The woman came in when everyone else had left the table. She could not have been much more than thirty and had long, smoky-blond hair. She had covered the wound on her face by tying a handkerchief around her head like someone with toothache. She sat down cautiously and with reddened eyes studied the crockery and cutlery on the table, the bread, and the margarine, but she had trouble concentrating on anything for more than a moment. In contrast, her hands when she poured tea into her cup were firm and steady. Unlike Leonardo’s hands when she asked him to pass the sugar.
“But why?”
“Because I think it’s best.”
“So you’ve already said, but why?”
“We’ll have to go in a few days anyway. Better to keep the money. We may need it.”

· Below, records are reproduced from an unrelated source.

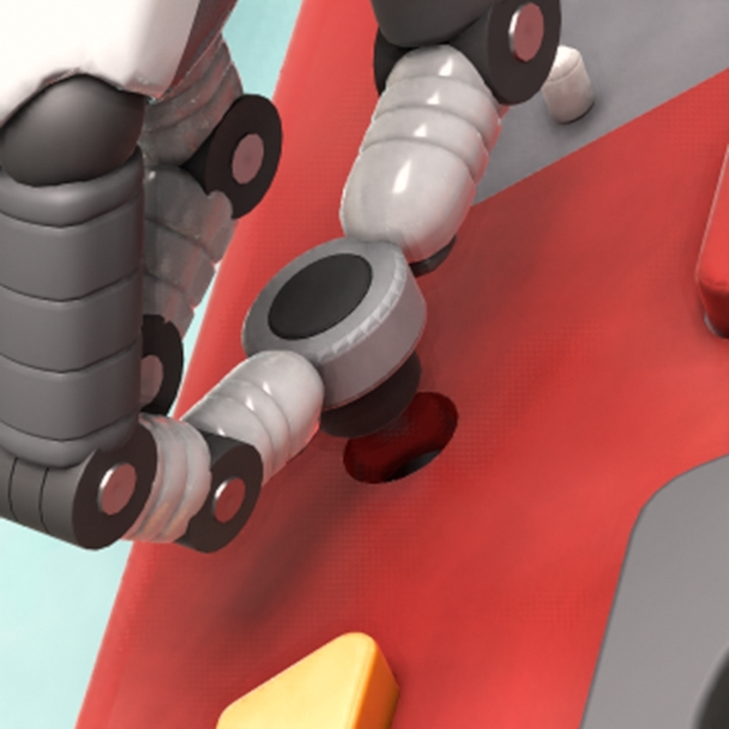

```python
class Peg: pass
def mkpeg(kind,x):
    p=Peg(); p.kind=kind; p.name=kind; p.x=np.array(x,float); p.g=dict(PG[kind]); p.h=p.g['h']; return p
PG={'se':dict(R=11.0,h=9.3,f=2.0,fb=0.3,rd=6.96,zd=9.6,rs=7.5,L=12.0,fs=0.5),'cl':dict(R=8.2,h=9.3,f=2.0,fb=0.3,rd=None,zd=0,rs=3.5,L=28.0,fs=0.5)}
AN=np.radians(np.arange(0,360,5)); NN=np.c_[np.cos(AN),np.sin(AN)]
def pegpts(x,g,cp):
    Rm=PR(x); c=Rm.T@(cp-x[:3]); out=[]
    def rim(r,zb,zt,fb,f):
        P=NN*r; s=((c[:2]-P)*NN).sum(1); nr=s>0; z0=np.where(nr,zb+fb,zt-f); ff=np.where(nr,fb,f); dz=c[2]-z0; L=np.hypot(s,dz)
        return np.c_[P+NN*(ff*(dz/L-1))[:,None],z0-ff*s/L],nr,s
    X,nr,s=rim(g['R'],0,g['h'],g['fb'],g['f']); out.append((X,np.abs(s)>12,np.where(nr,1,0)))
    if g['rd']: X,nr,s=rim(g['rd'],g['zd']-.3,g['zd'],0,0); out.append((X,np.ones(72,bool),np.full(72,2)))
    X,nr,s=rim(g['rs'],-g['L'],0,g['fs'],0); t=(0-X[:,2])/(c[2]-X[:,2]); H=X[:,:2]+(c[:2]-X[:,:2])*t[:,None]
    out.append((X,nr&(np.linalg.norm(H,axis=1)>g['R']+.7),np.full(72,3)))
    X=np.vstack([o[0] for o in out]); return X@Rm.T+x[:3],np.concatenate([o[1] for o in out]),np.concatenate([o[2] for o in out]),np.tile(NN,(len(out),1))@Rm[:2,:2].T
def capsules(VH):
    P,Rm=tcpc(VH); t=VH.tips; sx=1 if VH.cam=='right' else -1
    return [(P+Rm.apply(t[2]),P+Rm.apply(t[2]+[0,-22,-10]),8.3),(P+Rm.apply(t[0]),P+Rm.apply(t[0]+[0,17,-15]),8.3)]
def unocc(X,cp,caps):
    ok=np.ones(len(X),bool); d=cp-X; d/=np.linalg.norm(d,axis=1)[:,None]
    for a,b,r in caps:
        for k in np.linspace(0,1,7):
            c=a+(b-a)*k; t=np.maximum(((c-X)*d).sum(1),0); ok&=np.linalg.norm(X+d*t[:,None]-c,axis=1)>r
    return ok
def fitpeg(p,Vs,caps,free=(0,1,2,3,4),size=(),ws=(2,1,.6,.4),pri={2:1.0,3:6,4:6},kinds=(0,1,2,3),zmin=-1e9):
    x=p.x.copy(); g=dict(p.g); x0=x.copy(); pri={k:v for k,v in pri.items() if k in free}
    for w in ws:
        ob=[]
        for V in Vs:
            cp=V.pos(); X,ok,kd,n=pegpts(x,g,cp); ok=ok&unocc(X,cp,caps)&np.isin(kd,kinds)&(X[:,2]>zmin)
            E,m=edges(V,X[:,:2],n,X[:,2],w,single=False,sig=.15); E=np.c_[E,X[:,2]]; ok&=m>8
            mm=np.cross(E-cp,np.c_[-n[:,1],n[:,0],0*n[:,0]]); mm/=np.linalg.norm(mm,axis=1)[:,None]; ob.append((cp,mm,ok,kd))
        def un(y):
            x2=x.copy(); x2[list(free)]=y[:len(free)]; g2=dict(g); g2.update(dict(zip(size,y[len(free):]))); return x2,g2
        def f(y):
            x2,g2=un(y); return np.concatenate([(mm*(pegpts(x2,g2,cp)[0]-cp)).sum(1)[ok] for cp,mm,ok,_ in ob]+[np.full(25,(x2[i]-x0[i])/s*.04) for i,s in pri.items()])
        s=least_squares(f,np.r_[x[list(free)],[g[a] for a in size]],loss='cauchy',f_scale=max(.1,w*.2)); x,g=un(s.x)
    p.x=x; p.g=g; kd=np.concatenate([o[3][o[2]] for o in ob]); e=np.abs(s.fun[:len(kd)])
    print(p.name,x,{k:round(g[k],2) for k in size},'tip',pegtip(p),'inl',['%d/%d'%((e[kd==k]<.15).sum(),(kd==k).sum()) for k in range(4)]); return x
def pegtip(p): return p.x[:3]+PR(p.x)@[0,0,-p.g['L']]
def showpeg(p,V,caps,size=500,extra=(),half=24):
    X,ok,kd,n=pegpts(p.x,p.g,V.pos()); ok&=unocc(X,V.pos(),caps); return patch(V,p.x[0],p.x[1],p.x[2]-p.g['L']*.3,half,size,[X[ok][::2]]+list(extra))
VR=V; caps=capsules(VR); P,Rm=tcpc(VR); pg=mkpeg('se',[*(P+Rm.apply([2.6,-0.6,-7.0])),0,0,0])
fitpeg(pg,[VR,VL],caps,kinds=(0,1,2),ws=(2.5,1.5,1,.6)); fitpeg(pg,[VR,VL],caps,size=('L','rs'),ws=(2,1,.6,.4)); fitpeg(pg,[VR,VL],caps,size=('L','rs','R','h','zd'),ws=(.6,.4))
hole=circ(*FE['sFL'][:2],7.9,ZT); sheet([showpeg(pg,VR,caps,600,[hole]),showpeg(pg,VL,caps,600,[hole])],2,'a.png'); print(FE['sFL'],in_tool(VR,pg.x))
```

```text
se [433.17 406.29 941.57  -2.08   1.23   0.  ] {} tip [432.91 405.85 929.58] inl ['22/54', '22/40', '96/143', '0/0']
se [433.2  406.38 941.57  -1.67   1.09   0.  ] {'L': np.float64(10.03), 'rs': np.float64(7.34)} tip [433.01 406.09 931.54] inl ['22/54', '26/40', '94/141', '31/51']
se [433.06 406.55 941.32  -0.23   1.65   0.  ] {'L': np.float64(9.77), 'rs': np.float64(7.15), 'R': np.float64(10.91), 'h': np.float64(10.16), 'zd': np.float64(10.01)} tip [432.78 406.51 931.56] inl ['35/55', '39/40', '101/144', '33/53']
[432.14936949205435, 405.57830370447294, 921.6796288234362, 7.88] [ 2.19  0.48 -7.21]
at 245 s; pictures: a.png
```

“But we have nowhere to go.”
“We can go home.”
“But it’s not our home. And anyway, how long will it take us to get there? And we haven’t even got any food.”
“I’ve had a word with Barbero. They’ll sell us a little of their own supplies.”
“When did you speak to him?”
“After breakfast.”
“So you made up your mind before talking to me!”
Leonardo looked at the bottom of the basin Lucia was leaning against. The bathroom had seemed to him the only place private enough for this inevitable discussion. Bauschan watched with his head around the door. He knew he must not come in.
“Please trust me when I say it’s best for us to leave at once.”
“No, not unless you tell me why you’ve changed your mind.”
Lucia’s blue sweater neatly fit the outline of her shoulders and small breasts. She could have been an actress in a French film. Leonardo gave her a long look. He was afraid he could not find the words to tell her what he had seen the previous night, but nonetheless he did manage it, though in a partial and hesitant manner. Lucia listened in silence. As he went on her mouth took on an increasingly bitter twist, but her eyes never left his.